Rencananya mereka akan menyelesaikan permasalahan penggelepan narkotika jenis sabu yang dilakukan oleh korban dengan pemilik sabu, Wadis.

Sesampainya di ladang, korban dan tersangka Wadis, Kibal, Udin, Abal, dan Syahrul terlibat cekcok dan adu mulut.

Tersangka Wadis dan Abal langsung memukuli wajah dan kepala korban menggunakan tangan kosong berkali kali menyebabkan luka pada kepala bagian atas dan belakang, serta wajah yang mengeluarkan darah.

Selain itu, teman tersangka Wadis lainnya yang berada di ladang juga ikut serta melakukan pemukulan beramai ramai.

Setelah tersangka Abal dkk memukuli korban, tersangka Syahrul mengikat kedua tangan ke belakang menggunakan lakban cokelat serta menutup mata pakai lakban agar korban tidak dapat melarikan diri.

Selanjutnya para tersangka memasukkan korban ke mobil Nissan X Trail silver milik tersangka Abal.

Sementara tersangka Udin mengambil sebongkah paving blok dan membawanya masuk ke mobil tersebut.

Tujuannya, jika korban tidak mengakui ada mengambil atau menggelapkan narkotika milik Wadis, maka tersangka akan memukulnya.

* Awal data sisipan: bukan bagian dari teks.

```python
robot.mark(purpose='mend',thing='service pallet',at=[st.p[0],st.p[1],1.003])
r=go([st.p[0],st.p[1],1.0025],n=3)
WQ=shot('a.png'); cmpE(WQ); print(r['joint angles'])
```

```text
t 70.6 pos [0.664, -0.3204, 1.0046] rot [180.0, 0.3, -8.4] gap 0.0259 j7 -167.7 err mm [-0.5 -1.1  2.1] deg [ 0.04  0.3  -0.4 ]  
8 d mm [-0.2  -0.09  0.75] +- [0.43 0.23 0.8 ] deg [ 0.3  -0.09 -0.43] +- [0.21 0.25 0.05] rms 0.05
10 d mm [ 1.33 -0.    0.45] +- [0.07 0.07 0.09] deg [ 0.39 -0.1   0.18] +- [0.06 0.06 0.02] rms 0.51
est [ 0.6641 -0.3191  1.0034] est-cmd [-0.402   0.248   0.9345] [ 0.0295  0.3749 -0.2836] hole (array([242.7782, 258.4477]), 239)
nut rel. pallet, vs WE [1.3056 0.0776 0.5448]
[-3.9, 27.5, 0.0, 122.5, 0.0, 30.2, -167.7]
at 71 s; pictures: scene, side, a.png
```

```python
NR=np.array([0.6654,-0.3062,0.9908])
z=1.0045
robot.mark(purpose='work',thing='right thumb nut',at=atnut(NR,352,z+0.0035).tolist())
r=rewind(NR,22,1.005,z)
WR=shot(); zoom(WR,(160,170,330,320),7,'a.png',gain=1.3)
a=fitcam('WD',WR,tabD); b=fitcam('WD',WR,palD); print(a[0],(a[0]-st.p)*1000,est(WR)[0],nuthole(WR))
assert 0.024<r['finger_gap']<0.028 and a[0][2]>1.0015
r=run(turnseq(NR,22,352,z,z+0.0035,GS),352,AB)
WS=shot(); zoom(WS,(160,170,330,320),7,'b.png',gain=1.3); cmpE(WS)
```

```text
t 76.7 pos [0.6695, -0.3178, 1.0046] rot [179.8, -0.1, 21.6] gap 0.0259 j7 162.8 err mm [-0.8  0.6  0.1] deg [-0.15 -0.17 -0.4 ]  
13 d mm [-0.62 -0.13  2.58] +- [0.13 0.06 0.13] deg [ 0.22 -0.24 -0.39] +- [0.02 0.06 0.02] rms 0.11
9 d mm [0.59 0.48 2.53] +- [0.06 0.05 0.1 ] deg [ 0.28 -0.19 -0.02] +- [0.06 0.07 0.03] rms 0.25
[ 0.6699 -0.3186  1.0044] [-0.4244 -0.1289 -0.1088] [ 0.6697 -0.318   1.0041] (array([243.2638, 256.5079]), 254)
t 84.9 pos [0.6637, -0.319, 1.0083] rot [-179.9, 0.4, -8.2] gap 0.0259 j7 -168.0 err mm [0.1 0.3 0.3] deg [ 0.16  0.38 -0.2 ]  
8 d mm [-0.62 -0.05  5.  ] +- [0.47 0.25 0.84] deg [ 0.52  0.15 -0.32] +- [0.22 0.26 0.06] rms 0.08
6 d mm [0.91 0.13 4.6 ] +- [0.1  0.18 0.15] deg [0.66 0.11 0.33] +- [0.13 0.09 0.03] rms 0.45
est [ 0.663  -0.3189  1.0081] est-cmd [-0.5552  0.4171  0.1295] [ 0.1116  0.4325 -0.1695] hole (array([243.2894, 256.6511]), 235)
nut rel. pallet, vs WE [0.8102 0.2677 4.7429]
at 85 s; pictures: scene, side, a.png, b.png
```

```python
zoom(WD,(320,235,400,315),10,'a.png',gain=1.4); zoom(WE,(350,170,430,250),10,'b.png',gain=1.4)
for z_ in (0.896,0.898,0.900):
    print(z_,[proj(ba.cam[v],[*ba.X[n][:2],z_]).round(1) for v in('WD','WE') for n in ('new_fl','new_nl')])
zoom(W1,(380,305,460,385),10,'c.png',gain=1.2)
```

Para pelaku membawa korban menuju Simpangkawat dan berlanjut ke arah Rantauprapat.

Selama dalam perjalanan, para tersangka memukuli korban.

Naas, saat berada di Jalinsum Seipiring didepan rumah makan Status Quo Kec Pulauraja, Nissan X Trail yang ditumpangi para tersangka menabrak mobil ambulance dari arah belakang.

Mobil tersangka dan ambulance lalu berhenti dan di saat bersamaan melintas mobil Patroli Polsek Pulauraja.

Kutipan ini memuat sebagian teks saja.